Si vous l'ignoriez, je suis un grand fan de Nine  Inch Nails devant l'éternel, Trent Reznor à toujours su s'entourer de  musiciens compétents et contrôlable à souhait. Ces mêmes musiciens qui au cour des années ont gravités autour de la sphère NIN et m'ont emmené à beaucoup d'autre groupes, de modwheelmood  à Tweaker. Aussi je fut  pris d'un grand élan d'enthousiasme lorsque que j'appris de manière fortuite l’existence de WVM, sorte de all star band regroupant le chanteur/compositeur et multi instrumentiste Chris Vrenna, le batteur Josh Freese et Sean Beavan , que l'on retrouve au mixage des premiers albums de NIN et de presque tout les albums de Marilyn Manson.
Une définition assez obscure sur la page bandcamp ne nous en apprend pas plus sur les tenant et les aboutissant du projet:
WVM is a multi-instrumentalist, songwriter, performer, programmer and visual artist from Los Angeles. The letters in the name don't actually stand for anything.
Bref, on sait qu'un album est en préparation pour février 2013, si la fin du monde n'a pas transformé notre planète en désert stérile impropre à tout forme de vie. Dès t-shirts  promotionnels sont d'ores et déjà en ventes, il faut bien manger, ma petite dame.

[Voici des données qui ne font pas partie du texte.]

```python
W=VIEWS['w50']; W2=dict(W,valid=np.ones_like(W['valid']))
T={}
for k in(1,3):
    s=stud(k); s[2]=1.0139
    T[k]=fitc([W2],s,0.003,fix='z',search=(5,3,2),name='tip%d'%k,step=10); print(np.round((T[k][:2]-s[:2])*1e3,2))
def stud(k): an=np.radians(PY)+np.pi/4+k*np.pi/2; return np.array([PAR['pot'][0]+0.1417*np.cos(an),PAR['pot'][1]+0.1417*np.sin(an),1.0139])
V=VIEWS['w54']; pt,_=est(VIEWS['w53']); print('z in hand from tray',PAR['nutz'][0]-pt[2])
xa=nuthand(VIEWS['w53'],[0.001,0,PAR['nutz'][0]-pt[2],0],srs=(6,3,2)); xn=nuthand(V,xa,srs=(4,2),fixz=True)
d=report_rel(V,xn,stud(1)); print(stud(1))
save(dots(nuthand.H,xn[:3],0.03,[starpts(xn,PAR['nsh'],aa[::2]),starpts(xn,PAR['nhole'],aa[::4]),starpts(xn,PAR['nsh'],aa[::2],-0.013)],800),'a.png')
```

Quoi qu'il en soit, musicalement parlant, on resteras surement légèrement sur sa fin, encore que la mayonnaise prend assez bien. Cet Ep se révèle  intéressant  mais pas transcendant, on pense un peu à Army Of The Universe, dans le  même genre. On tape dans l'Electro/Rock bien gras et un peu cliché, guitares lourdes, synthé omniprésents, ambiance pesante, moite. Les fans de la sphère NIN apprécieront, je pense, j'ai pour ma part pas mal apprécier d'écouter cet EP de quatre titre au nom évocateur.  Finalement, difficile de juger le futur disque sur la base de ces quatre morceaux, seront ils seulement sur le disques, d’ailleurs ? Laissons une oreille surveiller l'arriver du disque avant d'émettre la moindre critique définitive et laissons aussi notre impartialité dans un coin, c'est Josh MOTHERFUCKIN' Freese derrière les futs quoi...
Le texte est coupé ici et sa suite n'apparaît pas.